As the train outpaced the northern promise of snow for the relatively warmer weather farther south, Hina watched Ankh's blurry reflection in the window. He kept glancing over at her, and then looking away. "I'm still upset with you," she said after he had opened his mouth for the third time. She saw him flinch before she turned around to look at him head on.
Ankh bristled, mouth flattening out to a thin straight line before he sighed and deflated. "That's... fair," he said grudgingly, the words sounding as if they had to fight to get out. "I - I acted quickly."
Hina blinked at him, utterly nonplussed. "Are you trying to play head games with me?" she demanded, when she finally found her voice. Ankh didn't apologize for anything, and the only way he could have gotten closer to an apology would have been to include the word sorry.
"I'm not saying it again," Ankh said, and Hina bit down on telling him that he hadn't said it the first time. "I won't do it again," he added quietly, and Hina found herself going along with it just to put a stop to the uncharacteristic moodiness.
"Why?" she asked instead. "And don't tell me it's because you didn't think you could heal Eiji. That's why you didn't come back. I want to know why you left."
"It doesn't matter why," Ankh snapped. "I made a mistake. I'm trying to fix it."
"It matters," Hina said, "because I don't think you were trying to deliberately hurt anyone. Even if we ended up hurt."
"This is stupid," Ankh muttered. Hina just kept looking at him, until he started avoiding her gaze. "I was angry, okay?" he said. "I'm not here to fix the mess Eiji made of his personal life, but they wouldn't just leave me alone."

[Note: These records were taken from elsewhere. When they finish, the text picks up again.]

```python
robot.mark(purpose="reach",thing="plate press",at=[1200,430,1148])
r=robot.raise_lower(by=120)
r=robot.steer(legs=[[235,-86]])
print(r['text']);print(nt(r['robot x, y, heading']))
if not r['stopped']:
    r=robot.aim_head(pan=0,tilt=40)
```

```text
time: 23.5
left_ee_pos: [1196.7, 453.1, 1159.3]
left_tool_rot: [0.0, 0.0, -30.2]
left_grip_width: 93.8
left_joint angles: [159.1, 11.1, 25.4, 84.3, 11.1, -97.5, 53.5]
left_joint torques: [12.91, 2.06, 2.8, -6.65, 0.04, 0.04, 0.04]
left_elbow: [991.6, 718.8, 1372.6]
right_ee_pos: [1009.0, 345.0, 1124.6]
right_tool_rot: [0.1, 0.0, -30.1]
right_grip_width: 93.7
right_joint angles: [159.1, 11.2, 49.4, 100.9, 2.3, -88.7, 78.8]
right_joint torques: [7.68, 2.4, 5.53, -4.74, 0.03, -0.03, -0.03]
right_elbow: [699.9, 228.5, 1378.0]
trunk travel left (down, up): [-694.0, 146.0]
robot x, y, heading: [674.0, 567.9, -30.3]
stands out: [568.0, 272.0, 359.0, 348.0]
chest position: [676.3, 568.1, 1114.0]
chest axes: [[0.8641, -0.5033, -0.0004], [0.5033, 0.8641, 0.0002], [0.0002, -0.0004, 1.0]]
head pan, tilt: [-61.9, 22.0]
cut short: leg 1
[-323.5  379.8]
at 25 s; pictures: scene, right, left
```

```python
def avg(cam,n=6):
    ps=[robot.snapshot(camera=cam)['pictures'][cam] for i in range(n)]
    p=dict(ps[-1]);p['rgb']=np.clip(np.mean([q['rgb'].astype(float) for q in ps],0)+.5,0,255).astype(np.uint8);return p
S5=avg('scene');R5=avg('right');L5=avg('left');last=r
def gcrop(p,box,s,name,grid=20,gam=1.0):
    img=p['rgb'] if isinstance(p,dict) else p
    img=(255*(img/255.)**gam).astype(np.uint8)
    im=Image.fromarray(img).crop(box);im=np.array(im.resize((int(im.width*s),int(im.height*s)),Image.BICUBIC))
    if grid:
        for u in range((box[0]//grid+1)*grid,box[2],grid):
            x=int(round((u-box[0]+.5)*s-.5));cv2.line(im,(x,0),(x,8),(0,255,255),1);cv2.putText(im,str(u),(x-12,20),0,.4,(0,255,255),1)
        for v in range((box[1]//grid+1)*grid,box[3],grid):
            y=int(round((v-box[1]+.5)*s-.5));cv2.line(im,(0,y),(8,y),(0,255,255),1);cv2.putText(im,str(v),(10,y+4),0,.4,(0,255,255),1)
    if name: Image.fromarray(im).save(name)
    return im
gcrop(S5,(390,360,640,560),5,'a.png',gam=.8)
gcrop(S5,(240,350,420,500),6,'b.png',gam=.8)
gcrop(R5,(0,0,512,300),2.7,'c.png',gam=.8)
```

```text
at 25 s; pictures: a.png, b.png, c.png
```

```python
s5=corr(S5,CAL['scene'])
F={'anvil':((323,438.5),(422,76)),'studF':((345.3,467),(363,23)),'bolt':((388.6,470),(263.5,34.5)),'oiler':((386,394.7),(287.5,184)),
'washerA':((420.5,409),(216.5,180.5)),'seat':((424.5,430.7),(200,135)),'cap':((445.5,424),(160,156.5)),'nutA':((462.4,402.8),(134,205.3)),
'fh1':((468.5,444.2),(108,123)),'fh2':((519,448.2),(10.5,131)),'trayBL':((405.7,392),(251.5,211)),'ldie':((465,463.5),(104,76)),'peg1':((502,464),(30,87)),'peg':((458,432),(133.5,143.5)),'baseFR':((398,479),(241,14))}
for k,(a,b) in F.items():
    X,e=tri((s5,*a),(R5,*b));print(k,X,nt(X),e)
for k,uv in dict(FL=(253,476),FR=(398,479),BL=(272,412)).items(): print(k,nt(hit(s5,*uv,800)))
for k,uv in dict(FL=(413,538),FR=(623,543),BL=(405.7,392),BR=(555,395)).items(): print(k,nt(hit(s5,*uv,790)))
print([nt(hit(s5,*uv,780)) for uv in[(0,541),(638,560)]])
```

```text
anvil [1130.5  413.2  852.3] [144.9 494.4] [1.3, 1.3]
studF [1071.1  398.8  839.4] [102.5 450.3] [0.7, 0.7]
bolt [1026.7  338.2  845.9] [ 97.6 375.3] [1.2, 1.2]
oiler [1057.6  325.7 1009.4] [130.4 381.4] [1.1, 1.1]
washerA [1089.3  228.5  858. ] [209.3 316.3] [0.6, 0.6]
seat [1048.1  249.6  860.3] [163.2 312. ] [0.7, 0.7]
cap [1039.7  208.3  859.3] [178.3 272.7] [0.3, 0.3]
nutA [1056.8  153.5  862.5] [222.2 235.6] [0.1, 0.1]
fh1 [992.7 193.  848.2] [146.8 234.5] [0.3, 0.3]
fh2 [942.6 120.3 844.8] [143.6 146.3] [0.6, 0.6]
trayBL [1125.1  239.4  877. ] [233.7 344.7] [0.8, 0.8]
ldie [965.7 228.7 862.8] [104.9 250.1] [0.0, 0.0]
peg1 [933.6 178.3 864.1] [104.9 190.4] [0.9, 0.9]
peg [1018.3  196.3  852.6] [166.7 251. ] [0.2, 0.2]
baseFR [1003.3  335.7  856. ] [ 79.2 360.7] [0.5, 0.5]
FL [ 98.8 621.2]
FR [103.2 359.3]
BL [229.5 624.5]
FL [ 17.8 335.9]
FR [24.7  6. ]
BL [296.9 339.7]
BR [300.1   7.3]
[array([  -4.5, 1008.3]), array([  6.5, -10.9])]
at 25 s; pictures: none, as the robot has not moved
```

Hina sighed. For all that Ankh was both centuries old and not human to begin with, he was capable of acting eerily like a teenager with too few restrictions on his behavior when there was something that inconvenienced him. She didn't know if she was relieved or disappointed that the precipitating incident had ultimately amounted to a temper tantrum.
"I said I wasn't going to do it again," Ankh muttered, and Hina chose to believe that he was sincere.